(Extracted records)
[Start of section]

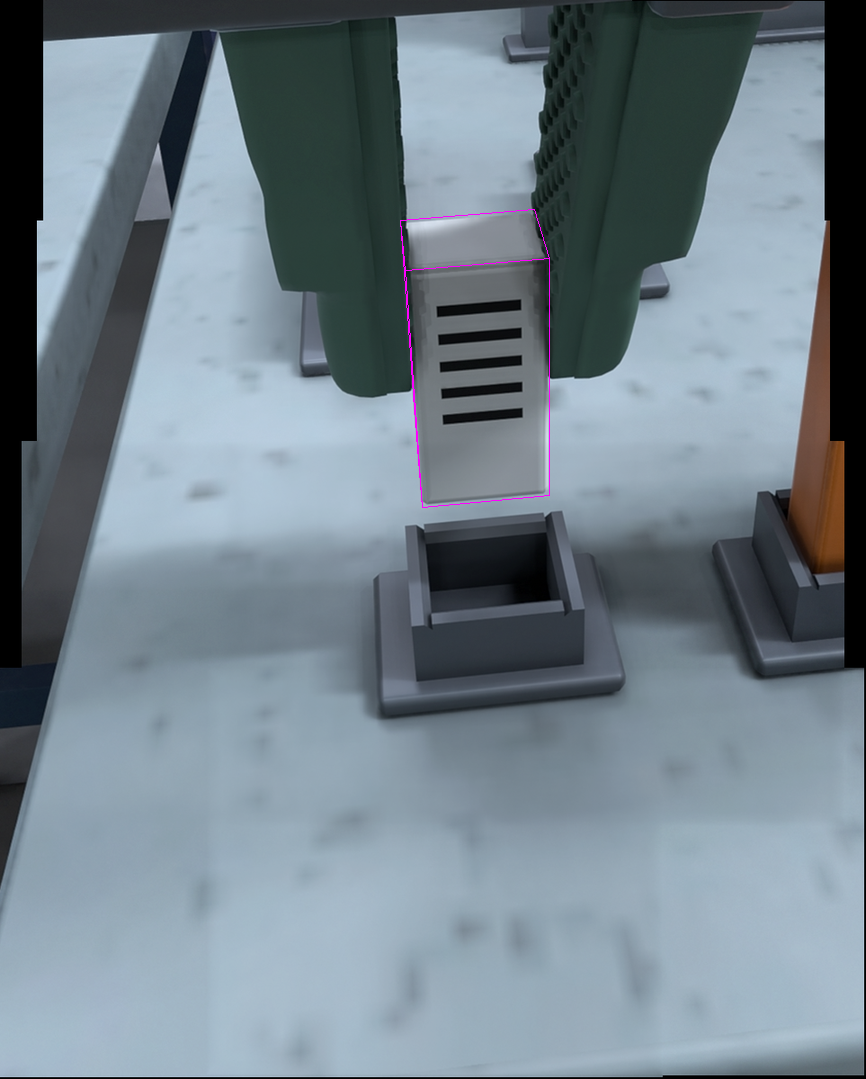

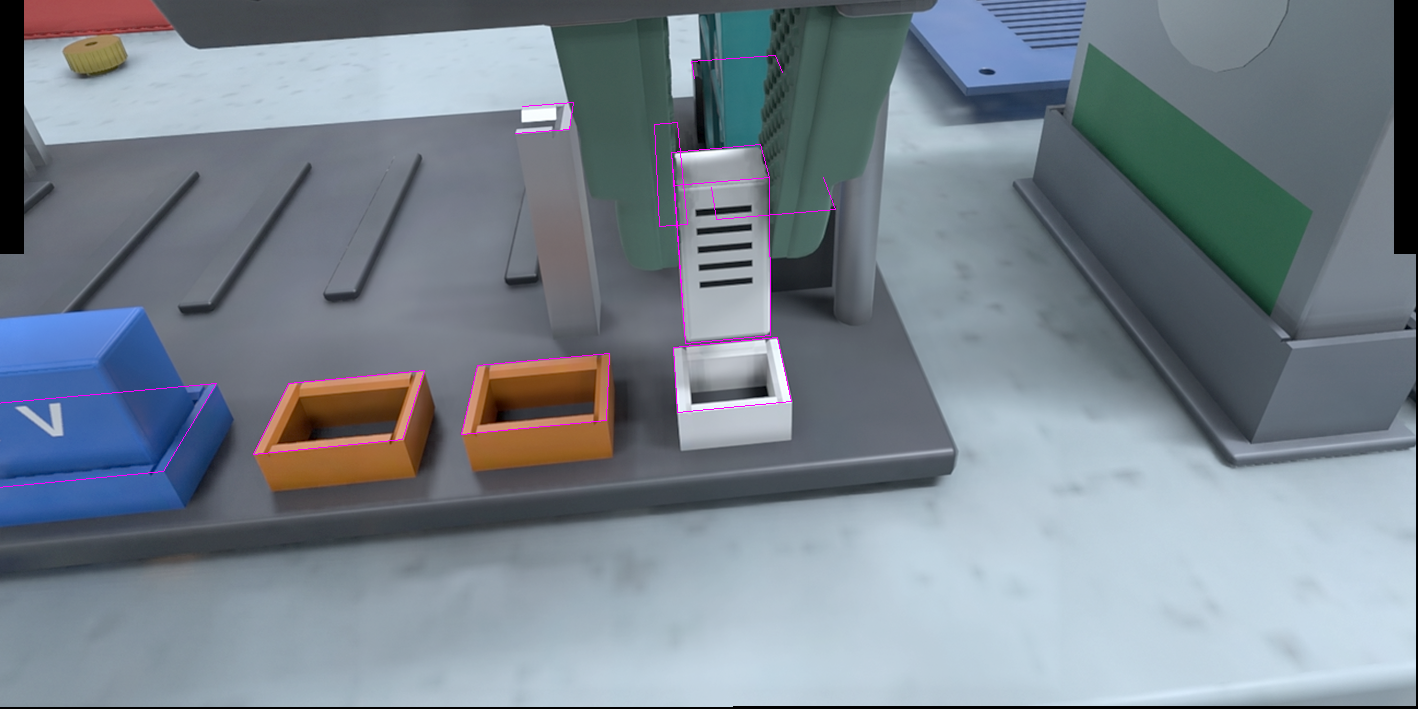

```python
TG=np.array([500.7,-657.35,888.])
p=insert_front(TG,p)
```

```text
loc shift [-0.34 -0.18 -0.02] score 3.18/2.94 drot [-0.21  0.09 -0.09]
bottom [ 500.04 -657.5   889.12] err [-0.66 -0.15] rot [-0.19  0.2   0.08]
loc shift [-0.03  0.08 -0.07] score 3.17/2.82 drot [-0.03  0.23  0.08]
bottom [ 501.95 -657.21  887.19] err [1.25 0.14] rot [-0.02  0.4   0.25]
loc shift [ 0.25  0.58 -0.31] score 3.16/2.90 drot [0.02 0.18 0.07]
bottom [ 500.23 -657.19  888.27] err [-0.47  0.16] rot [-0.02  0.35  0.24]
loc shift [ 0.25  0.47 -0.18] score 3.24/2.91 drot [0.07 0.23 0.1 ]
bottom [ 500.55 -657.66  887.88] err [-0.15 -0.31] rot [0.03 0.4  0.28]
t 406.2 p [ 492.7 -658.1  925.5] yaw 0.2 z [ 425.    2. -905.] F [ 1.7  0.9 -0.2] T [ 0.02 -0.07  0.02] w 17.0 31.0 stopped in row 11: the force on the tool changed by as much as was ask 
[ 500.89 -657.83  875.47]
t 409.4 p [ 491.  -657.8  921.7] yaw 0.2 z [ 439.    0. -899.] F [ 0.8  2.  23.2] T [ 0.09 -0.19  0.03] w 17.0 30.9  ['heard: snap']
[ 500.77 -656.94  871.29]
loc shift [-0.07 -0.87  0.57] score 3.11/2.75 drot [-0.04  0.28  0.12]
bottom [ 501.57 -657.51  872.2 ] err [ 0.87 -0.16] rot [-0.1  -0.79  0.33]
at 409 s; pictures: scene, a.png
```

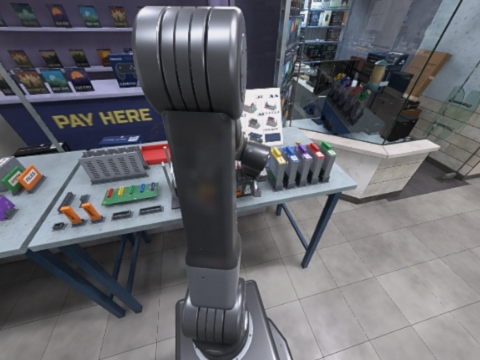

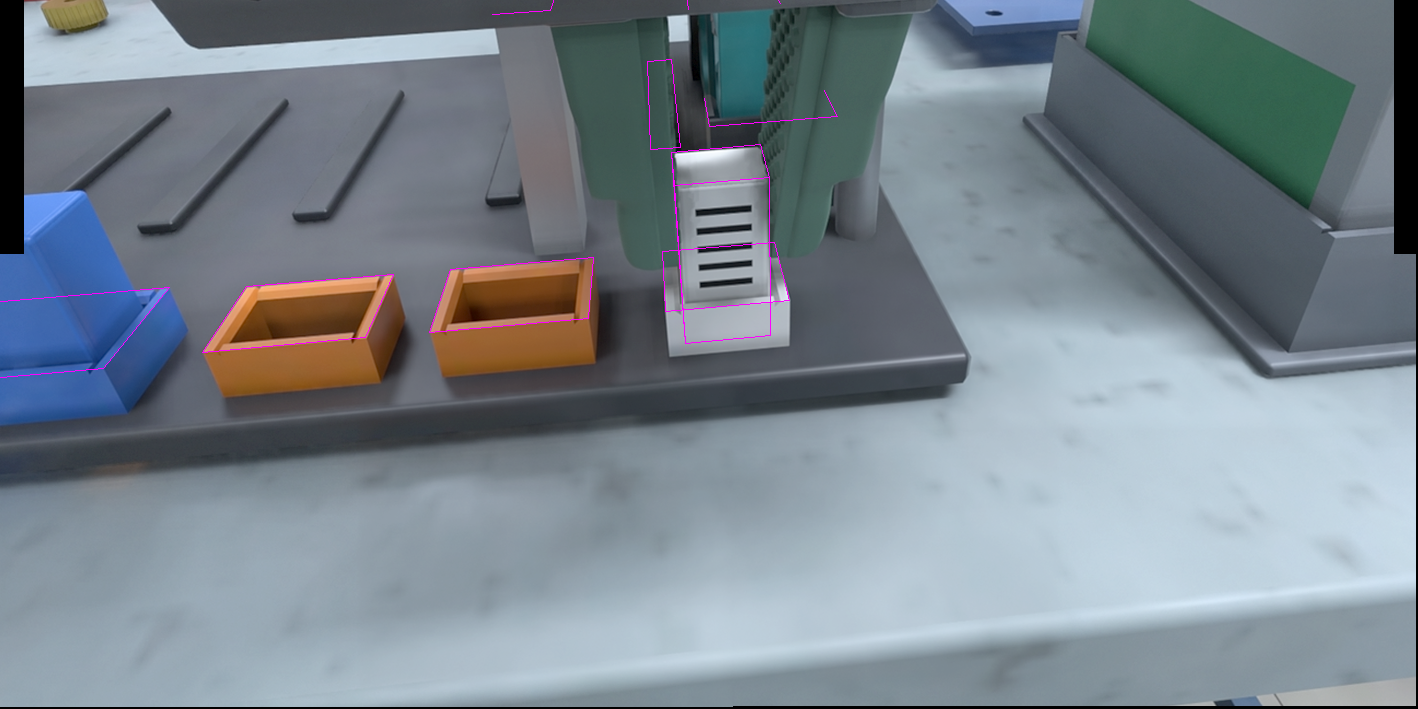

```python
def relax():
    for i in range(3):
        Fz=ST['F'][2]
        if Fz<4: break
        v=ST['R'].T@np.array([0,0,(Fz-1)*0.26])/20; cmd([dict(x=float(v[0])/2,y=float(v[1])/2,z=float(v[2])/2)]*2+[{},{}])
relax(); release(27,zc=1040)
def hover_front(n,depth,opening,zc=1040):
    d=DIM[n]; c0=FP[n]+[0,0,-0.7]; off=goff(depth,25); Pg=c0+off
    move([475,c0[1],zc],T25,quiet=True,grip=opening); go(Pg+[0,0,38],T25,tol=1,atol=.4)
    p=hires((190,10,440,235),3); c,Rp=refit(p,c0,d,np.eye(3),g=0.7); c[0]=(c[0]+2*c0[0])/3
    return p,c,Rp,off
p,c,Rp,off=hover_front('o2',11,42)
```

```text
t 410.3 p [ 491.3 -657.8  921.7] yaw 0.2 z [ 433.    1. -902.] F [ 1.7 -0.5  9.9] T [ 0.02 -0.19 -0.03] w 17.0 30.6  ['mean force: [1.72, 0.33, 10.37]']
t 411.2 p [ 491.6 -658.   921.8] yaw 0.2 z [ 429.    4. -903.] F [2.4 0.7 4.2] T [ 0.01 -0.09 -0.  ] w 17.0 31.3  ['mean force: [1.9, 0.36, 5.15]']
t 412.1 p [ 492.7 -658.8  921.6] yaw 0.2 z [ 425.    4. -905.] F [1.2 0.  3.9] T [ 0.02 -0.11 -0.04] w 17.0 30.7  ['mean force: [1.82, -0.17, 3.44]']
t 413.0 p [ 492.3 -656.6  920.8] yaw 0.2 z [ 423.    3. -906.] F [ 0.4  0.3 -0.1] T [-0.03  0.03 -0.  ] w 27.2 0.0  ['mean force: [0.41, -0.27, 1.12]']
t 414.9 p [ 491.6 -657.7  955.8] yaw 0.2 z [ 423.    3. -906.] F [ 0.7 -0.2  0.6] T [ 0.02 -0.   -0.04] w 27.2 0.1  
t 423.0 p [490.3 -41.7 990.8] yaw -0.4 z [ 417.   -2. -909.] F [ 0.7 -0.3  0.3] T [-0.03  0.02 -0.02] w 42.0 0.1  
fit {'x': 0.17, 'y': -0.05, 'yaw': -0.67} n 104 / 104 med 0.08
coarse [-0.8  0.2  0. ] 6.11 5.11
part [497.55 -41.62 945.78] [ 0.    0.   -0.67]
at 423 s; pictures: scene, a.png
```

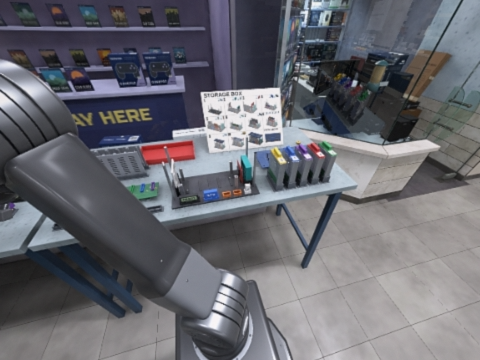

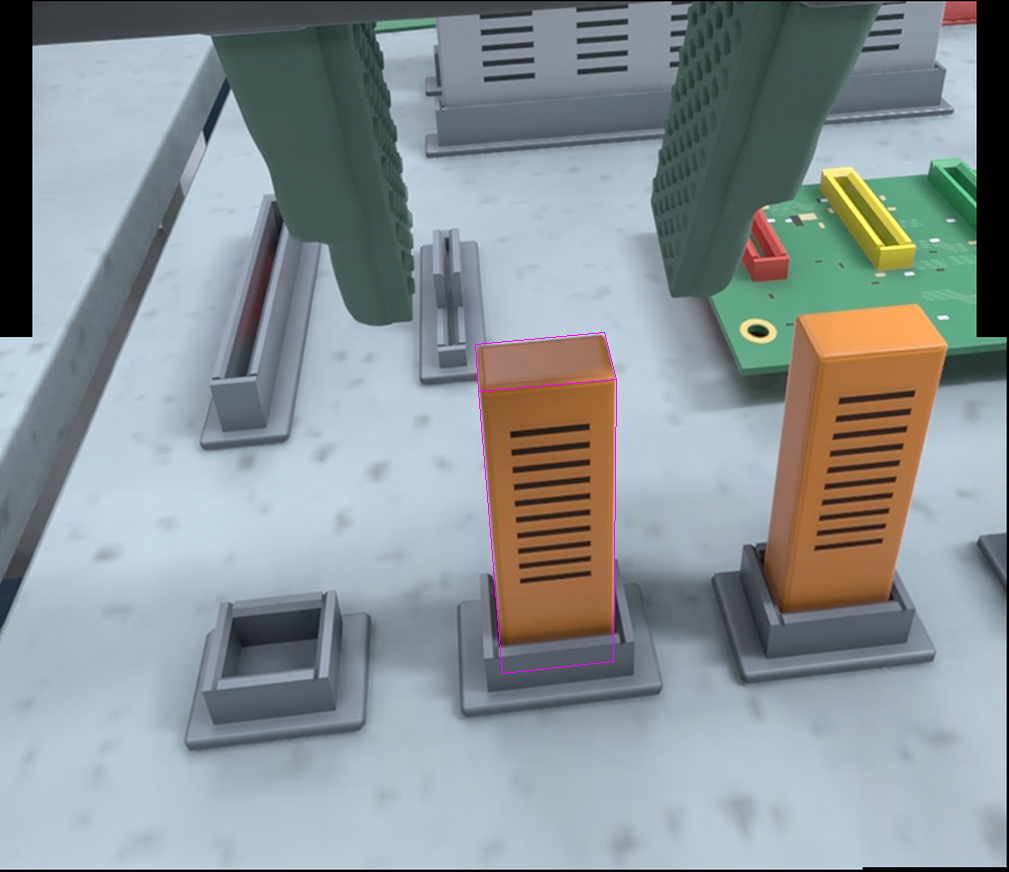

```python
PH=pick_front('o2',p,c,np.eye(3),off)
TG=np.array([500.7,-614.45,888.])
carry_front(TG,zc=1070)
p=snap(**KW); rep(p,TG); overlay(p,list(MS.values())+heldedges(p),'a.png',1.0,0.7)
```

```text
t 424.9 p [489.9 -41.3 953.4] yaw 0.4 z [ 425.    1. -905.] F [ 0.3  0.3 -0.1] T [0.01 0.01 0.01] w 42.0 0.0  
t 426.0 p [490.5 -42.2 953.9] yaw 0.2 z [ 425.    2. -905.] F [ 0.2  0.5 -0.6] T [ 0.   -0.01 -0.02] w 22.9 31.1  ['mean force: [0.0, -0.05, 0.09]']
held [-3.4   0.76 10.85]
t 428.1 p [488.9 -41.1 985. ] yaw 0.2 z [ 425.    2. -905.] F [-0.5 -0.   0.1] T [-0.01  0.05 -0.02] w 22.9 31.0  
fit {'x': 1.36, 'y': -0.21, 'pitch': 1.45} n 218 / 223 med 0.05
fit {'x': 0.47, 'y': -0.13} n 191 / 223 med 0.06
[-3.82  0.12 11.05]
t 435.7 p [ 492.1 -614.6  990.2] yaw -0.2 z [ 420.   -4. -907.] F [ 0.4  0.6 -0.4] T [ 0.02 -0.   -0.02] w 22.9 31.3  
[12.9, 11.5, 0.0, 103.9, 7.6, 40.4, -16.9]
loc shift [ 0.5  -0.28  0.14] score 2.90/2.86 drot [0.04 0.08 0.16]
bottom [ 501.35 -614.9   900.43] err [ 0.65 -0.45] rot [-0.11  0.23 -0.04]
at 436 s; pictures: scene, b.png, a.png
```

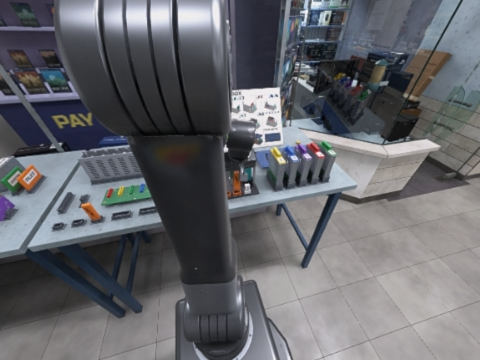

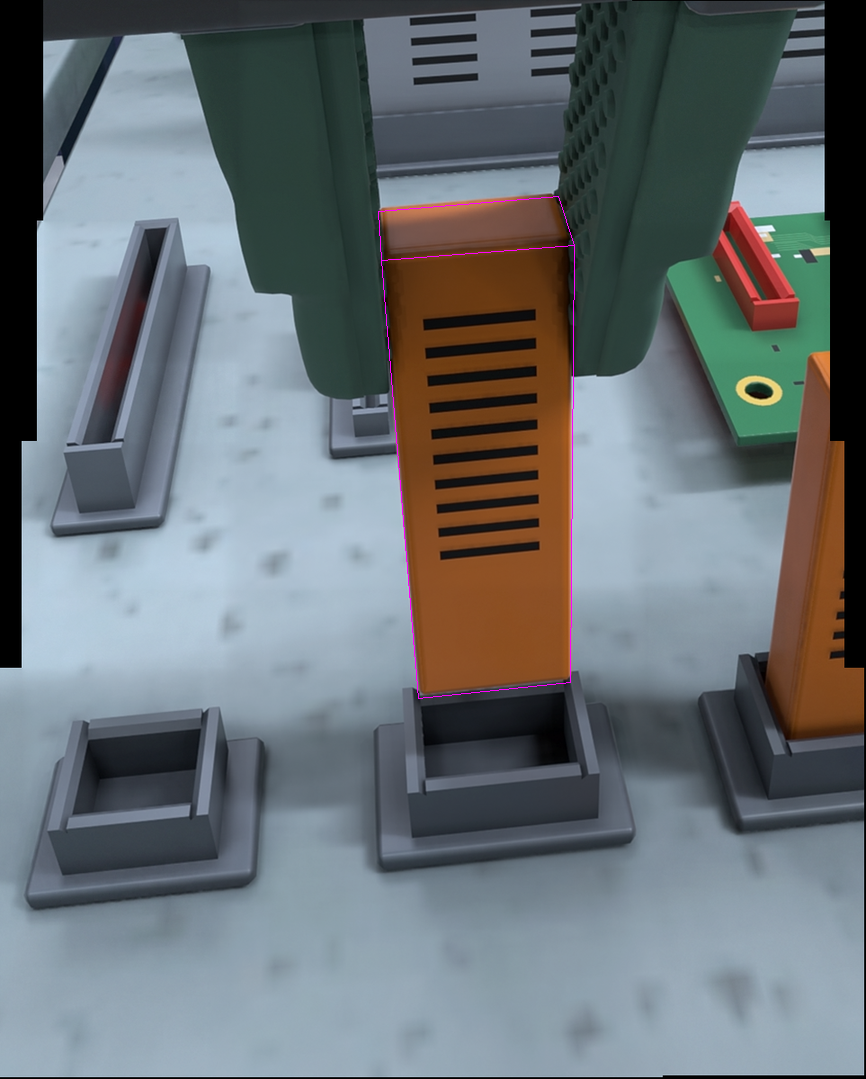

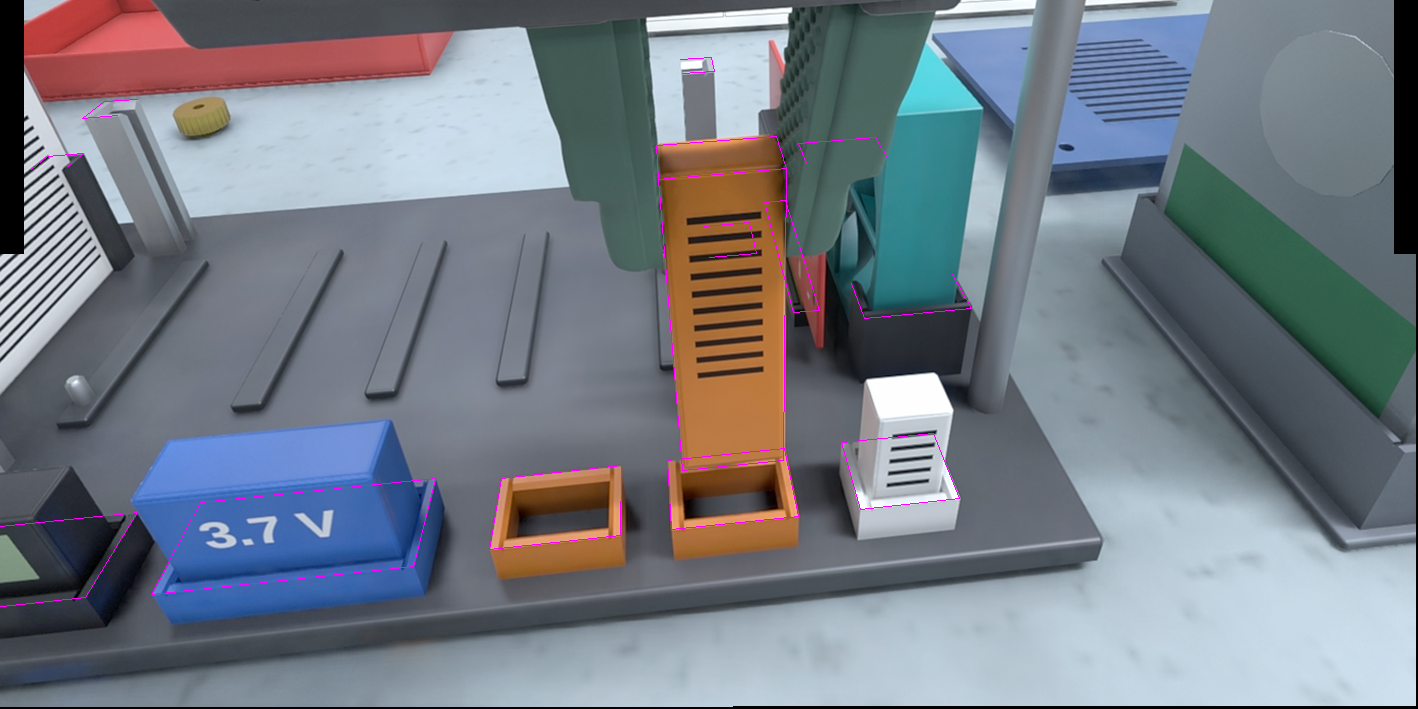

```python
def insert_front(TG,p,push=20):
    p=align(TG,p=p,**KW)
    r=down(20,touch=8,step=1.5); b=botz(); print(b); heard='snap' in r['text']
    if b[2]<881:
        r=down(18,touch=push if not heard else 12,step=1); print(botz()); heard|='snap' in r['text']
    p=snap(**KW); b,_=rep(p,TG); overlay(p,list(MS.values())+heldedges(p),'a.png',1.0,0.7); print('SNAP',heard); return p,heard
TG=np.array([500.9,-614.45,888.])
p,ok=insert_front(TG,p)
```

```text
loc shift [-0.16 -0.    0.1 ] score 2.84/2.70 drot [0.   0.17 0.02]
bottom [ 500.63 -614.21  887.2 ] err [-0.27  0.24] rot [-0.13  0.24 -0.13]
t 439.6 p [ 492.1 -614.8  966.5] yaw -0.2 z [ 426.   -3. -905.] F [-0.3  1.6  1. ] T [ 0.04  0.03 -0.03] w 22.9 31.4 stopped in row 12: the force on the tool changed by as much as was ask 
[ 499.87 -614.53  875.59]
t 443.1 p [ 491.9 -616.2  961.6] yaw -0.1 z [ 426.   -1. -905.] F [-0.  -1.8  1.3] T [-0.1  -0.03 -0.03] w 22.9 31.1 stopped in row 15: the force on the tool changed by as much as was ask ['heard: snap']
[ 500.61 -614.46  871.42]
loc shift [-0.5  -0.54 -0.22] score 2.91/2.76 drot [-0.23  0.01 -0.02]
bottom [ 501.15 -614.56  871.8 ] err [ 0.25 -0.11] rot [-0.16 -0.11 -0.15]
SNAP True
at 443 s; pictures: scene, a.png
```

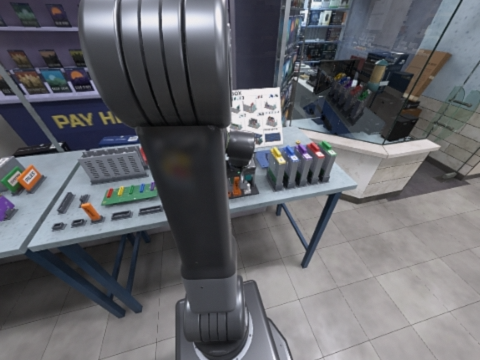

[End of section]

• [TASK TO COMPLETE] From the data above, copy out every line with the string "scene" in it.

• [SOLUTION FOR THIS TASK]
at 409 s; pictures: scene, a.png
at 423 s; pictures: scene, a.png
at 436 s; pictures: scene, b.png, a.png
at 443 s; pictures: scene, a.png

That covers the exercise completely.